Tony Stewart Is Happy about Drag Racing, Not So Happy about NASCAR
Tony Stewart is a three-time NASCAR Cup champion, an IndyCar champion, an IROC champion, and a USAC Silver Crown sprint car and midget champion.
At 52, he’d like to add one more: The National Hot Rod Association Top Fuel championship.
Beginning with the NHRA season opener, the Gatornationals at Gainesville Raceway on March 7–10, Stewart will take over the driving duties for his wife, Leah Pruett, in the Tony Stewart Racing 11,000-horsepower, 330-mph Top Fuel car. In 2023, Stewart made his drag racing season debut in a Top Alcohol Dragster, finishing the year second in the standings. But while a Top Alcohol car is fast, a Top Fuel dragster is fast.
“I’d be lying if I said I wasn’t a little bit nervous about it,” Stewart told Hagerty Media. “But I was a little bit nervous when I went to Daytona for my first Daytona 500, I was nervous before my first Indianapolis 500, I was nervous the first time I got in a full-sized sprint car. I would say it’d be more disturbing if I said I wasn’t a little bit nervous.”
This weekend, Stewart is at the big-money SCAG Power Equipment PRO Superstar Shootout at Bradenton Motorsports Park, just south of Tampa. It’s the first major drag race in decades that isn’t sanctioned by the NHRA—it’s sanctioned by PRO, the Professional Racers Organization, whose members are a who’s who in drag racing. Last year, Stewart was elected to the board.

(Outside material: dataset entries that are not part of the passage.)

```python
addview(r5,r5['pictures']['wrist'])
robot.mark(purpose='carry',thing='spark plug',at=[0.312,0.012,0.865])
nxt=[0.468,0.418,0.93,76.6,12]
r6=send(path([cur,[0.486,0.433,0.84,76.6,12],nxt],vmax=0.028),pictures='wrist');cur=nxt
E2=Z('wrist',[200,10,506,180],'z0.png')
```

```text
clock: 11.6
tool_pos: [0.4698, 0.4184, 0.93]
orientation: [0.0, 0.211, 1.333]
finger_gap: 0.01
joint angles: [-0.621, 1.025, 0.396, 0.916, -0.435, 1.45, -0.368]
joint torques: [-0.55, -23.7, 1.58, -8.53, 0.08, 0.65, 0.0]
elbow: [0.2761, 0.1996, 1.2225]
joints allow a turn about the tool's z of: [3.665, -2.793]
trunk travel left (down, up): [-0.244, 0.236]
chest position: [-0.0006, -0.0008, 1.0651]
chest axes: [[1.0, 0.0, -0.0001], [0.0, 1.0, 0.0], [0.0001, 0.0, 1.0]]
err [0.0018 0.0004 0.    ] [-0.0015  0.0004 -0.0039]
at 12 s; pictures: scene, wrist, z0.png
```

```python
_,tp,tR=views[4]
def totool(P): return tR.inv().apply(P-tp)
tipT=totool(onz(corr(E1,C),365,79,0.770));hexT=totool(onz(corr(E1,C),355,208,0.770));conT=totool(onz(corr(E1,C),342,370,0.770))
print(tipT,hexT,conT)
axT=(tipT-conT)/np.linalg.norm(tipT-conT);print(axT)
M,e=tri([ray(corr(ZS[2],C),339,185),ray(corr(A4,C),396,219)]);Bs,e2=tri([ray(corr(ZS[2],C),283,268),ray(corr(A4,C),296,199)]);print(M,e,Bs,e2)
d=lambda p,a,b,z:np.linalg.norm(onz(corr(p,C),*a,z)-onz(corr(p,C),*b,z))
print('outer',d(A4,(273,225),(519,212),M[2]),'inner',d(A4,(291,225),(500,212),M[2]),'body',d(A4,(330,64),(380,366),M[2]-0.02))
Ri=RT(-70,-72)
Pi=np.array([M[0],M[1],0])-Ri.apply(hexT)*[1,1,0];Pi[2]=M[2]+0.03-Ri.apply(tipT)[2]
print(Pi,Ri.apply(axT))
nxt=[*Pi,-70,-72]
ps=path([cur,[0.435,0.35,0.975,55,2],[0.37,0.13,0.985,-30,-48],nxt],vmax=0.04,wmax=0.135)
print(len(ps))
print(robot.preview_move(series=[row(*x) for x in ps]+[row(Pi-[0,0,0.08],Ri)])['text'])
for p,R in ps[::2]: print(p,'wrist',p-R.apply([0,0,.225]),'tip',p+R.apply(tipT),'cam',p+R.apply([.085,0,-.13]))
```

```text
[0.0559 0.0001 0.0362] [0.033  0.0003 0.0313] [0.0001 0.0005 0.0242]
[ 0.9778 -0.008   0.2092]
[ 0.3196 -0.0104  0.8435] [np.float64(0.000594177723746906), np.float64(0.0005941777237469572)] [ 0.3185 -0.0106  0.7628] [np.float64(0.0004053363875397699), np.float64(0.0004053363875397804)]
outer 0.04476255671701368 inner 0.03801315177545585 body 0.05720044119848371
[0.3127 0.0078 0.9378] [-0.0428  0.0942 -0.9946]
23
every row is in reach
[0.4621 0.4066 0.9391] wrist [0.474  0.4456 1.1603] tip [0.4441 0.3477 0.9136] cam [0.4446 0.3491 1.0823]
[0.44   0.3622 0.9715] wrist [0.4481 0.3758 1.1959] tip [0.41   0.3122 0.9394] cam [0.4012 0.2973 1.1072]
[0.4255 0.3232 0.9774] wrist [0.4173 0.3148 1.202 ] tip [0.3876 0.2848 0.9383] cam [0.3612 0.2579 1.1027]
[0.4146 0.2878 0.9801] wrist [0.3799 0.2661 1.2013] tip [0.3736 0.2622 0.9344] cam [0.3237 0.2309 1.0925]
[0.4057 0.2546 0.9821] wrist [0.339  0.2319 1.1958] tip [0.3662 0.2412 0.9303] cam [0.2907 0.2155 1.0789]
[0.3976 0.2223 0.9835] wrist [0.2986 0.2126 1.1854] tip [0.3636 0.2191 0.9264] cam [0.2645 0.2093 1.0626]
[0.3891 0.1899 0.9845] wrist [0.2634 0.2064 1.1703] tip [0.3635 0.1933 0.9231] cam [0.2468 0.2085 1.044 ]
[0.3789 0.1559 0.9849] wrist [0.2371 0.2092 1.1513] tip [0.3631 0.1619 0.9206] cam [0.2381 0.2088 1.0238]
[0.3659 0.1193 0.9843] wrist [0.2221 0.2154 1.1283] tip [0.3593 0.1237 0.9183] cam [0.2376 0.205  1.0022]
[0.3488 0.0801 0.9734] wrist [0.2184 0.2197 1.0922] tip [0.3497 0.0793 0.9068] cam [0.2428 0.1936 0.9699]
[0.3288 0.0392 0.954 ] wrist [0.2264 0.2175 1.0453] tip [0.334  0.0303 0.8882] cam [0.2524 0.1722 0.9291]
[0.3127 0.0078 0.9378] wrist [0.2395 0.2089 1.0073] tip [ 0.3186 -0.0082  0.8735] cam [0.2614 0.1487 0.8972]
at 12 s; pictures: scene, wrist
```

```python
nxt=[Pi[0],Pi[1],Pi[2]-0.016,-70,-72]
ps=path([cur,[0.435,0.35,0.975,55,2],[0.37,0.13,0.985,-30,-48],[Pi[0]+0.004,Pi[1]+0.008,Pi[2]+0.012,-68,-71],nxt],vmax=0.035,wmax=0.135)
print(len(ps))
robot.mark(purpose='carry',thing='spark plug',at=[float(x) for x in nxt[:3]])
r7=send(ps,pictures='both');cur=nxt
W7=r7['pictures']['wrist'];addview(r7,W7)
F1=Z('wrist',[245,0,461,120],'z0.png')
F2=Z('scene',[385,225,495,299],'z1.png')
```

But Stewart won’t be driving this weekend—it’ll be Pruett’s last race before she steps aside, as she and Stewart are trying to start a family (nothing yet to report on that front, he said). The total purse for the PRO Shootout, the richest drag race in history, is $1.3 million, with $250,000 going to the winner of Top Fuel and Funny Car, and $125,000 to the winner of the Pro Stock class. Pruett, 35, has nine NHRA wins and finished a close third in the 2023 championship.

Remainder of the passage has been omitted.